GSBS students are transforming lives — and the world
By Betsy Friauf
Since its first class graduated in 1994, these 2,250 alumni have:
- Blazed trails in research
- Educated thousands of students, from elementary schoolers to post-docs
- Made communities stronger and healthier, the world over
A prime example is Hassan Azzazy, PhD, Professor of Chemistry at the American University in Cairo, Egypt. He leads the university’s research group on novel diagnostics and therapeutics.
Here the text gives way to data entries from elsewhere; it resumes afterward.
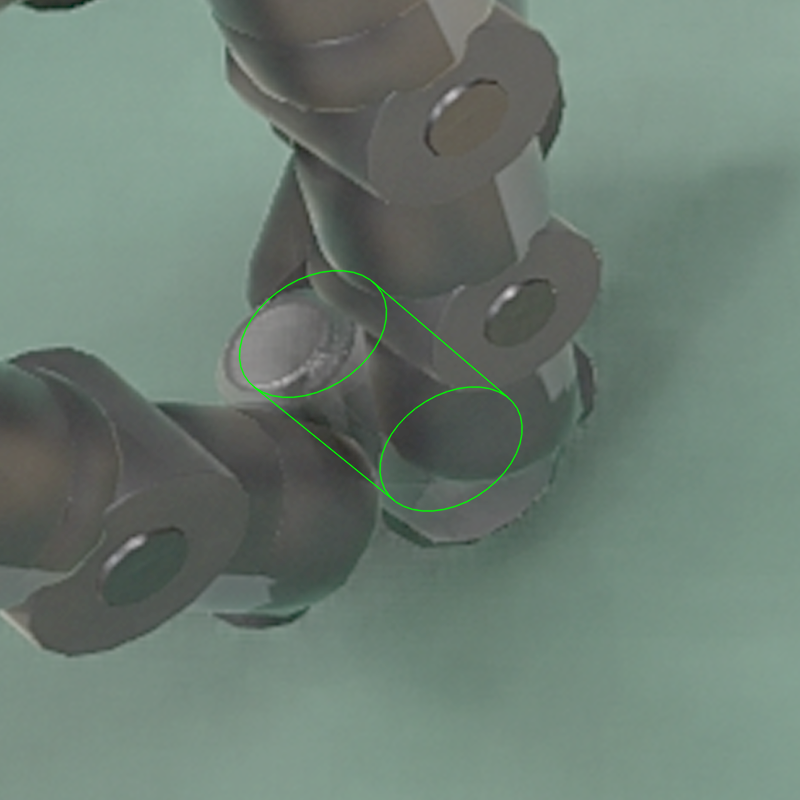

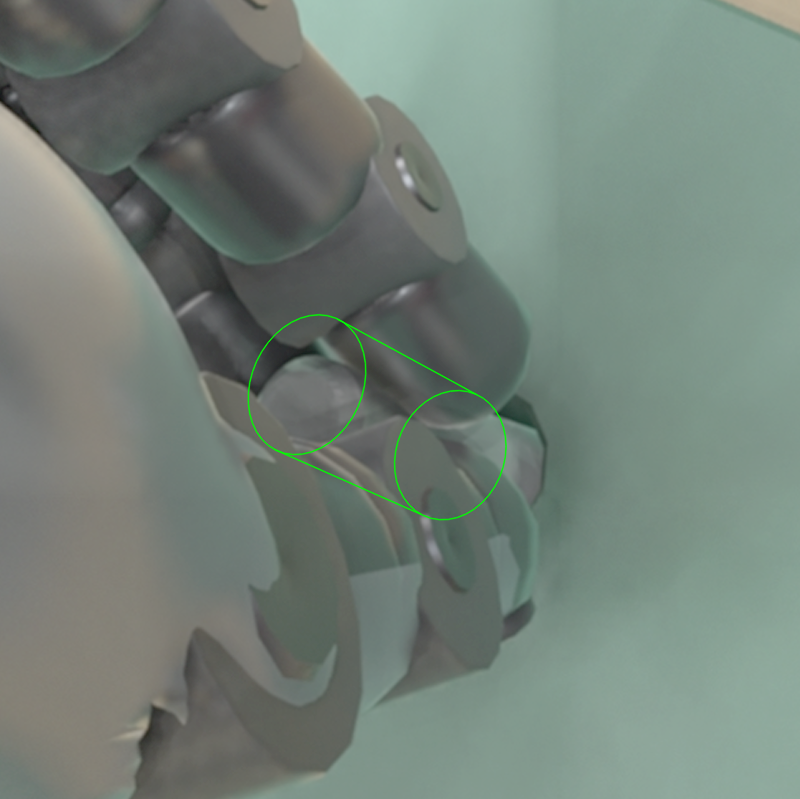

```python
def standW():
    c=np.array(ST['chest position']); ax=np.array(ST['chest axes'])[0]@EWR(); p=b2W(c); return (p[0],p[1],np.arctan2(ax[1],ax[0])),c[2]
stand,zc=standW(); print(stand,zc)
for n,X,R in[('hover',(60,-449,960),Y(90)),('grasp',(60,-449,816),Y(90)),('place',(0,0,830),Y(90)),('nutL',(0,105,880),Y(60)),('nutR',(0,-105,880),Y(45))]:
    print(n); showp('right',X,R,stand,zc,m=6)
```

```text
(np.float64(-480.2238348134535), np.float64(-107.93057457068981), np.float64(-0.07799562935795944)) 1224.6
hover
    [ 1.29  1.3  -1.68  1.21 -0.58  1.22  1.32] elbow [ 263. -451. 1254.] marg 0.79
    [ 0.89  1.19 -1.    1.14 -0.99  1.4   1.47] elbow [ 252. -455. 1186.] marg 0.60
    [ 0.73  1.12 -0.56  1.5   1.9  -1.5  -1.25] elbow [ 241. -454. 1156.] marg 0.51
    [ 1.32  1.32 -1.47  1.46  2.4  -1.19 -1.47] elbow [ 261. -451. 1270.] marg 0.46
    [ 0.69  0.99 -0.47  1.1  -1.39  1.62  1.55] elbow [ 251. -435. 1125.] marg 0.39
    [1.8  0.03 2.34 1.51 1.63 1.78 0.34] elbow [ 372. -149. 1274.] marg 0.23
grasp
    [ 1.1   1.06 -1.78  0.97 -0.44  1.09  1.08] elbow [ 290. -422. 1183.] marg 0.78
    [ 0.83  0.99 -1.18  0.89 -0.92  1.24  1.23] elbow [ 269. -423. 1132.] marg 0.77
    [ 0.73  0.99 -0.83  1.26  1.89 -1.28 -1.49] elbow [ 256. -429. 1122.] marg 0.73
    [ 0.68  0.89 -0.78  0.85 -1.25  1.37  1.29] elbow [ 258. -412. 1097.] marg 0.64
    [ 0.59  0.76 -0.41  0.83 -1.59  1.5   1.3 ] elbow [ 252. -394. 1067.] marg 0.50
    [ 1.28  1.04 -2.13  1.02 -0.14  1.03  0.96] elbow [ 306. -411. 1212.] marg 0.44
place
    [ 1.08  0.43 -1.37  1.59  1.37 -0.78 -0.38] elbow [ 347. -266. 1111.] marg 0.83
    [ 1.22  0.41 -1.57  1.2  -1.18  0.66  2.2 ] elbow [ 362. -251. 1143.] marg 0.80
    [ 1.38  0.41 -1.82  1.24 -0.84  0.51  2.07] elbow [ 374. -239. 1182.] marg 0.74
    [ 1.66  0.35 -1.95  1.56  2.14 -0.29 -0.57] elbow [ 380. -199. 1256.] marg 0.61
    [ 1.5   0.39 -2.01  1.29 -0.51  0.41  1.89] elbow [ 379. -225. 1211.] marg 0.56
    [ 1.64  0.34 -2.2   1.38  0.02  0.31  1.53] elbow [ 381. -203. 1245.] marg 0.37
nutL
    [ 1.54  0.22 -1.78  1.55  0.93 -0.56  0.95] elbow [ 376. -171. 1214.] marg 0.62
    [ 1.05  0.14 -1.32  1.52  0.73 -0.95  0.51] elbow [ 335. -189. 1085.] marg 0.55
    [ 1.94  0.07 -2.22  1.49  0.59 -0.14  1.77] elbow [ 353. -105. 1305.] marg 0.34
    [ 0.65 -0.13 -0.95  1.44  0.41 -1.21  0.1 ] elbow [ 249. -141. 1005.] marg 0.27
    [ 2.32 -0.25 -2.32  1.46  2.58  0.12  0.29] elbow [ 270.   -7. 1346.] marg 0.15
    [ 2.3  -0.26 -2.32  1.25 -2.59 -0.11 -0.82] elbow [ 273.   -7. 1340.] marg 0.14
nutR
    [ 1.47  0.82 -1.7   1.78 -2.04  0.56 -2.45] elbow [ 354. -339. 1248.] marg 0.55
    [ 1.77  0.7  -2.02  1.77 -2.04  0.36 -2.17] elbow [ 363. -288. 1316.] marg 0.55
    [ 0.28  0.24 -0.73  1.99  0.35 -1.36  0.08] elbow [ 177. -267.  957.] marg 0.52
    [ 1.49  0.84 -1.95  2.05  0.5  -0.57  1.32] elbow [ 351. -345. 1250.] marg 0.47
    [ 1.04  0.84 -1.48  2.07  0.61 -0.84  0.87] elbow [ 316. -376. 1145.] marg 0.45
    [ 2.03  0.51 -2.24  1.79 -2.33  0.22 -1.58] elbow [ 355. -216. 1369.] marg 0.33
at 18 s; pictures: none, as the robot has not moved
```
As noted in a 2014 UNTHSC alumni newsletter, Azzazy patented a faster and less expensive way to detect hepatitis C, a virus that infects nearly one in five people in his native Egypt.
Azzazy teaches biotechnology (use of biological processes for industrial and other purposes, especially genetic manipulation of microorganisms to produce antibiotics, hormones and the like) and nanotechnology (technology using extremely small microscopic matter such as atoms and molecules).
It’s not only research and new patented ways of finding and treating illness that differentiates our GSBS grads. They also are physician scientists who work in public health, and they fill positions in health science centers similar to our own, as well as other colleges and universities, plus community health centers, federal agencies and industry. They lead or manage clinical trials in hospitals and other settings. In addition to laboratory work, many interact with the public regularly.
“We’ve shifted the curriculum to be more competency-based,” said Academic Program Specialist Meagan Cross. “Far beyond memorizing information, our students have to be proficient in scientific communication so they can explain the science just as well to a layperson as to another scientist. They will need to know how to write for a scientific journal — and also for the press or the public.”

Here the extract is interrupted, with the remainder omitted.